Recessionize: For Fun & Profit

Jamie Kastner

BY Robert BellPublished Apr 28, 2011

From what I gather, the unearned, supercilious tone of Recessionize comes from the perspective of padded, liberal, neo-Marxist idealism, from the camp of privilege and trendy aloofness associated with the well-adjusted middle-class. It's a populist perspective common in urban locales, smugly mocking a capitalist ideologue while reaping the rewards of a social economy, which is perfectly fine given the ubiquity of that attitude, but it works better if done with a bit of ire and wit, two things this superficial documentary is seriously lacking.
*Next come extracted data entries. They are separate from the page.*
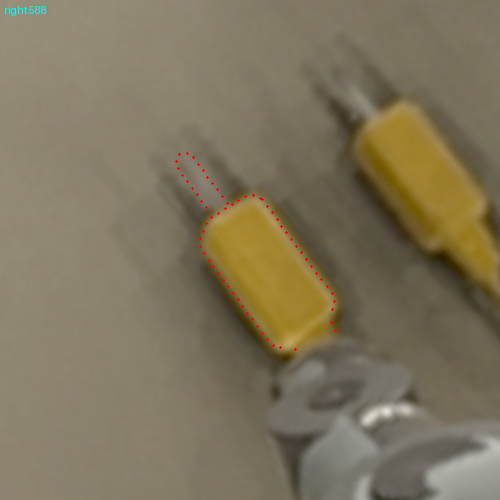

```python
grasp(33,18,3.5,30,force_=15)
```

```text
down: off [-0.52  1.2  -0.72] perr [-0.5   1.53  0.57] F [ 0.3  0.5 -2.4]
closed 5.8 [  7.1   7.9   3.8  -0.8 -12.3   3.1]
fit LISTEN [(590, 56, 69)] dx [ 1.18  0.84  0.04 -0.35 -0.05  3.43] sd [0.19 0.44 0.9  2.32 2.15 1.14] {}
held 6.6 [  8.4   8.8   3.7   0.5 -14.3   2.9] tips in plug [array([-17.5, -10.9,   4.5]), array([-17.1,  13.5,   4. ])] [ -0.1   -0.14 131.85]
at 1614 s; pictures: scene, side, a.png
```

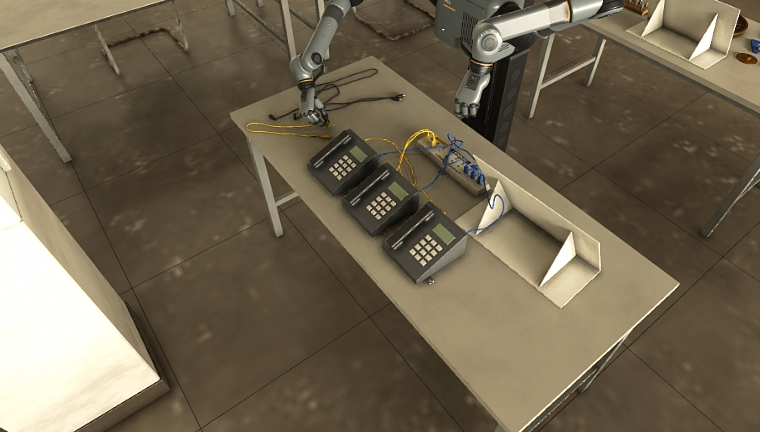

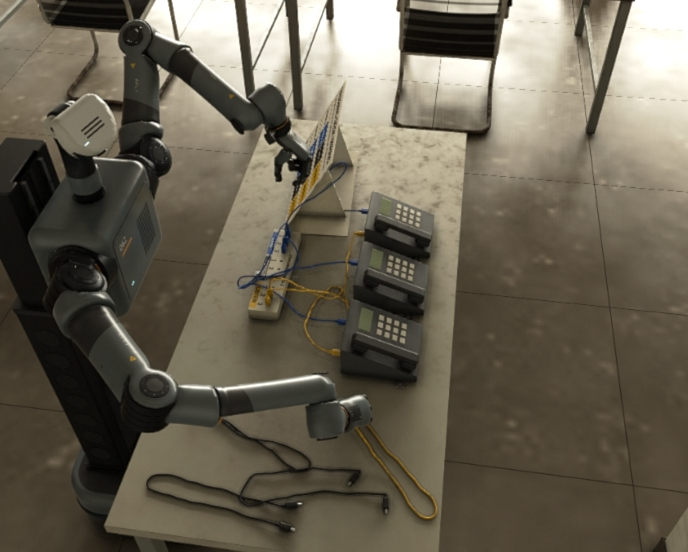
Told in 15 steps, with dividing title cards, Jamie Kastner's snarky mockery of the current state of the economy juxtaposes present day business priority shifts with informational titbits from the Great Depression, suggesting that our current plight is a lot of hullabaloo over nothing. The examples of said priority shifts are found throughout the U.S. and Europe, where various entrepreneurs and business professionals have modified their strategies based on the shift in public demand.

It starts out fairly enough, detailing a "millionaire school" run by an egregious, crass Republican bitch who tells children that people with money are special and better than others, driving home the notion that life isn't worth living without superfluous crap. He actually holds back from flat-out insulting her, instead limiting coverage to a couple of smug remarks and interviews with students that clearly haven't learned anything worthwhile.

Later interviews find Kastner struggling to maintain his tone, talking to a plastic surgeon about discounted boob jobs and a woman that touts around a herd of goats to various dilapidated sites to eat decaying brush. His condescension isn't always warranted or flattering, often going the route of cheesy one-liners that lack insight or context. And because his voice seems to suggest that all business enterprises are stupid, or that people are opportunistic, it's hard to appreciate or even link his choice of interview subjects, given that it's all exceedingly arbitrary and connected by a purveying, unrefined ideologue.

Perhaps a little bit of focus or a mature, balanced detailing of fewer subjects and "Recessionize steps" might have honed this blasé documentary into something clever and compelling. As it stands, this is forgettable, puerile pap.